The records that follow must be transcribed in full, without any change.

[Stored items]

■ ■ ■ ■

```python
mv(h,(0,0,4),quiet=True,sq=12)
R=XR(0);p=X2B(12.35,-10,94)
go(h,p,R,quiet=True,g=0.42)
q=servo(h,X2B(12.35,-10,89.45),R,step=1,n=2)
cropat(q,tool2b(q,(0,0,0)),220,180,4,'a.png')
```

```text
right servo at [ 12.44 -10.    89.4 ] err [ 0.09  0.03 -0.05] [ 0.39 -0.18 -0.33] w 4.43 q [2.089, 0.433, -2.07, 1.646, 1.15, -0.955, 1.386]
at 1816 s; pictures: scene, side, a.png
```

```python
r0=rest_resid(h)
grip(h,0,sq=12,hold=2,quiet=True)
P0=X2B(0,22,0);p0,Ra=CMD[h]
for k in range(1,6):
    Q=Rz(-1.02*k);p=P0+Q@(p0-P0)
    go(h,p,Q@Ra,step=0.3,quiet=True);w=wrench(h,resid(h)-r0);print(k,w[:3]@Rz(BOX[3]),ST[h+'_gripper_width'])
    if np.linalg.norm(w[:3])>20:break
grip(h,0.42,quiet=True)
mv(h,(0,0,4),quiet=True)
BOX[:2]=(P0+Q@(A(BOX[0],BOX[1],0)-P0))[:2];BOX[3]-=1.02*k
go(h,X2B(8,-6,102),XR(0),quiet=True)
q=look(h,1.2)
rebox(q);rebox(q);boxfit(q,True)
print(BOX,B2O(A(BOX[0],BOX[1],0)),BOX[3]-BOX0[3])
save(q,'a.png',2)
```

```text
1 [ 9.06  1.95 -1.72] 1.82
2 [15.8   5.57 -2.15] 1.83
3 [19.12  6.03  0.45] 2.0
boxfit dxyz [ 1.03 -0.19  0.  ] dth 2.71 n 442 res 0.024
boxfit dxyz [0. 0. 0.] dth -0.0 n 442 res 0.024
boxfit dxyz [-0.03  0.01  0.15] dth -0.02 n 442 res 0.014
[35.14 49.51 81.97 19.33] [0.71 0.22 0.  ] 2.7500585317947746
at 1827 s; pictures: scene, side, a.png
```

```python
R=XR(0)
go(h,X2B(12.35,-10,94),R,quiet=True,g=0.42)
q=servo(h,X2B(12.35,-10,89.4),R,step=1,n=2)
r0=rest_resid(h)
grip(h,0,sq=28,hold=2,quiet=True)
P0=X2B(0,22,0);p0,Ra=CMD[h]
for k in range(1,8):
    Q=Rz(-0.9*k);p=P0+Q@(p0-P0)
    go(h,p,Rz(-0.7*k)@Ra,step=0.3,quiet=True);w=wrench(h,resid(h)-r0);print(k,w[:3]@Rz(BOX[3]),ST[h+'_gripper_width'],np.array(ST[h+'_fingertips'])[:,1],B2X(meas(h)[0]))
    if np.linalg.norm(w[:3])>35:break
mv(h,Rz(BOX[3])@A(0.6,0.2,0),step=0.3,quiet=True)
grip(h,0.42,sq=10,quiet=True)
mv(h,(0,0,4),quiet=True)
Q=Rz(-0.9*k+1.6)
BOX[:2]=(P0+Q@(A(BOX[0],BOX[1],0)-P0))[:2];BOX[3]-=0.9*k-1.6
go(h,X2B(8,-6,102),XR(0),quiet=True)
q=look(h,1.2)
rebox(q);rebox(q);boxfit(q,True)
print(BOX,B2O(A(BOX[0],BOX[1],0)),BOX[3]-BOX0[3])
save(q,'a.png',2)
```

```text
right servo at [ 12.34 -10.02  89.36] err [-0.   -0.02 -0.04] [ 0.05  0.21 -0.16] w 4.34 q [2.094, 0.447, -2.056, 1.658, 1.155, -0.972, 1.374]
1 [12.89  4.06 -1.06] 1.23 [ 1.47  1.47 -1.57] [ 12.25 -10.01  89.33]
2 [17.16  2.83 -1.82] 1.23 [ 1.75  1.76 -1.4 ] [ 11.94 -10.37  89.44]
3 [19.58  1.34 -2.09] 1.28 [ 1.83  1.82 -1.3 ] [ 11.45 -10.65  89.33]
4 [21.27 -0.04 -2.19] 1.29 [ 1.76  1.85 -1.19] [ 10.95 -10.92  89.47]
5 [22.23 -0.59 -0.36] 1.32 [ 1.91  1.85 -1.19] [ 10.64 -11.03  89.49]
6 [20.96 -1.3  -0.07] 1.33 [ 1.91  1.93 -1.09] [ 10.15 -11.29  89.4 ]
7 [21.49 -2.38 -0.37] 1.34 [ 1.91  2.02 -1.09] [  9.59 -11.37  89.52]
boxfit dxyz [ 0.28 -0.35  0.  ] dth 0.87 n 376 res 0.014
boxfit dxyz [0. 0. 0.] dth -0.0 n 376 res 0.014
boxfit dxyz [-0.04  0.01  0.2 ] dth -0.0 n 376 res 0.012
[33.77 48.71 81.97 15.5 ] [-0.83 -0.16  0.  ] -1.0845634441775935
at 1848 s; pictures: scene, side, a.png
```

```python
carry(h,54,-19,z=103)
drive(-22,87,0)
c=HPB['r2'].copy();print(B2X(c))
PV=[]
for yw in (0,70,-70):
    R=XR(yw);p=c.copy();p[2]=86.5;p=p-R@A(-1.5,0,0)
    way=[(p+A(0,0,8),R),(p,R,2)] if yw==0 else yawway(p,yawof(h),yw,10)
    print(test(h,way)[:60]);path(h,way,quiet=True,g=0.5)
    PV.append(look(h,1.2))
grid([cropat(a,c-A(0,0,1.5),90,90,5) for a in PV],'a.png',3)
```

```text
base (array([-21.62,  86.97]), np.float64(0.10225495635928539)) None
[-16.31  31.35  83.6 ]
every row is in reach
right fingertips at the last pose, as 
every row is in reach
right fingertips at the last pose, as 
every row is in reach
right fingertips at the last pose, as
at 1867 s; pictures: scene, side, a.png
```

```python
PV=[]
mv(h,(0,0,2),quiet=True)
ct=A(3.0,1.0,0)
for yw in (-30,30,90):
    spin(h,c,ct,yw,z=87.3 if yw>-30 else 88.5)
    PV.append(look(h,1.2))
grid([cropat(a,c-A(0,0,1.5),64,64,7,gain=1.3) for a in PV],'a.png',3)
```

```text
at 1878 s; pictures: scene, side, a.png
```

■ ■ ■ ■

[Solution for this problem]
```python
mv(h,(0,0,4),quiet=True,sq=12)
R=XR(0);p=X2B(12.35,-10,94)
go(h,p,R,quiet=True,g=0.42)
q=servo(h,X2B(12.35,-10,89.45),R,step=1,n=2)
cropat(q,tool2b(q,(0,0,0)),220,180,4,'a.png')
```

```text
right servo at [ 12.44 -10.    89.4 ] err [ 0.09  0.03 -0.05] [ 0.39 -0.18 -0.33] w 4.43 q [2.089, 0.433, -2.07, 1.646, 1.15, -0.955, 1.386]
at 1816 s; pictures: scene, side, a.png
```

```python
r0=rest_resid(h)
grip(h,0,sq=12,hold=2,quiet=True)
P0=X2B(0,22,0);p0,Ra=CMD[h]
for k in range(1,6):
    Q=Rz(-1.02*k);p=P0+Q@(p0-P0)
    go(h,p,Q@Ra,step=0.3,quiet=True);w=wrench(h,resid(h)-r0);print(k,w[:3]@Rz(BOX[3]),ST[h+'_gripper_width'])
    if np.linalg.norm(w[:3])>20:break
grip(h,0.42,quiet=True)
mv(h,(0,0,4),quiet=True)
BOX[:2]=(P0+Q@(A(BOX[0],BOX[1],0)-P0))[:2];BOX[3]-=1.02*k
go(h,X2B(8,-6,102),XR(0),quiet=True)
q=look(h,1.2)
rebox(q);rebox(q);boxfit(q,True)
print(BOX,B2O(A(BOX[0],BOX[1],0)),BOX[3]-BOX0[3])
save(q,'a.png',2)
```

```text
1 [ 9.06  1.95 -1.72] 1.82
2 [15.8   5.57 -2.15] 1.83
3 [19.12  6.03  0.45] 2.0
boxfit dxyz [ 1.03 -0.19  0.  ] dth 2.71 n 442 res 0.024
boxfit dxyz [0. 0. 0.] dth -0.0 n 442 res 0.024
boxfit dxyz [-0.03  0.01  0.15] dth -0.02 n 442 res 0.014
[35.14 49.51 81.97 19.33] [0.71 0.22 0.  ] 2.7500585317947746
at 1827 s; pictures: scene, side, a.png
```

```python
R=XR(0)
go(h,X2B(12.35,-10,94),R,quiet=True,g=0.42)
q=servo(h,X2B(12.35,-10,89.4),R,step=1,n=2)
r0=rest_resid(h)
grip(h,0,sq=28,hold=2,quiet=True)
P0=X2B(0,22,0);p0,Ra=CMD[h]
for k in range(1,8):
    Q=Rz(-0.9*k);p=P0+Q@(p0-P0)
    go(h,p,Rz(-0.7*k)@Ra,step=0.3,quiet=True);w=wrench(h,resid(h)-r0);print(k,w[:3]@Rz(BOX[3]),ST[h+'_gripper_width'],np.array(ST[h+'_fingertips'])[:,1],B2X(meas(h)[0]))
    if np.linalg.norm(w[:3])>35:break
mv(h,Rz(BOX[3])@A(0.6,0.2,0),step=0.3,quiet=True)
grip(h,0.42,sq=10,quiet=True)
mv(h,(0,0,4),quiet=True)
Q=Rz(-0.9*k+1.6)
BOX[:2]=(P0+Q@(A(BOX[0],BOX[1],0)-P0))[:2];BOX[3]-=0.9*k-1.6
go(h,X2B(8,-6,102),XR(0),quiet=True)
q=look(h,1.2)
rebox(q);rebox(q);boxfit(q,True)
print(BOX,B2O(A(BOX[0],BOX[1],0)),BOX[3]-BOX0[3])
save(q,'a.png',2)
```

```text
right servo at [ 12.34 -10.02  89.36] err [-0.   -0.02 -0.04] [ 0.05  0.21 -0.16] w 4.34 q [2.094, 0.447, -2.056, 1.658, 1.155, -0.972, 1.374]
1 [12.89  4.06 -1.06] 1.23 [ 1.47  1.47 -1.57] [ 12.25 -10.01  89.33]
2 [17.16  2.83 -1.82] 1.23 [ 1.75  1.76 -1.4 ] [ 11.94 -10.37  89.44]
3 [19.58  1.34 -2.09] 1.28 [ 1.83  1.82 -1.3 ] [ 11.45 -10.65  89.33]
4 [21.27 -0.04 -2.19] 1.29 [ 1.76  1.85 -1.19] [ 10.95 -10.92  89.47]
5 [22.23 -0.59 -0.36] 1.32 [ 1.91  1.85 -1.19] [ 10.64 -11.03  89.49]
6 [20.96 -1.3  -0.07] 1.33 [ 1.91  1.93 -1.09] [ 10.15 -11.29  89.4 ]
7 [21.49 -2.38 -0.37] 1.34 [ 1.91  2.02 -1.09] [  9.59 -11.37  89.52]
boxfit dxyz [ 0.28 -0.35  0.  ] dth 0.87 n 376 res 0.014
boxfit dxyz [0. 0. 0.] dth -0.0 n 376 res 0.014
boxfit dxyz [-0.04  0.01  0.2 ] dth -0.0 n 376 res 0.012
[33.77 48.71 81.97 15.5 ] [-0.83 -0.16  0.  ] -1.0845634441775935
at 1848 s; pictures: scene, side, a.png
```

```python
carry(h,54,-19,z=103)
drive(-22,87,0)
c=HPB['r2'].copy();print(B2X(c))
PV=[]
for yw in (0,70,-70):
    R=XR(yw);p=c.copy();p[2]=86.5;p=p-R@A(-1.5,0,0)
    way=[(p+A(0,0,8),R),(p,R,2)] if yw==0 else yawway(p,yawof(h),yw,10)
    print(test(h,way)[:60]);path(h,way,quiet=True,g=0.5)
    PV.append(look(h,1.2))
grid([cropat(a,c-A(0,0,1.5),90,90,5) for a in PV],'a.png',3)
```

```text
base (array([-21.62,  86.97]), np.float64(0.10225495635928539)) None
[-16.31  31.35  83.6 ]
every row is in reach
right fingertips at the last pose, as 
every row is in reach
right fingertips at the last pose, as 
every row is in reach
right fingertips at the last pose, as
at 1867 s; pictures: scene, side, a.png
```

```python
PV=[]
mv(h,(0,0,2),quiet=True)
ct=A(3.0,1.0,0)
for yw in (-30,30,90):
    spin(h,c,ct,yw,z=87.3 if yw>-30 else 88.5)
    PV.append(look(h,1.2))
grid([cropat(a,c-A(0,0,1.5),64,64,7,gain=1.3) for a in PV],'a.png',3)
```

```text
at 1878 s; pictures: scene, side, a.png
```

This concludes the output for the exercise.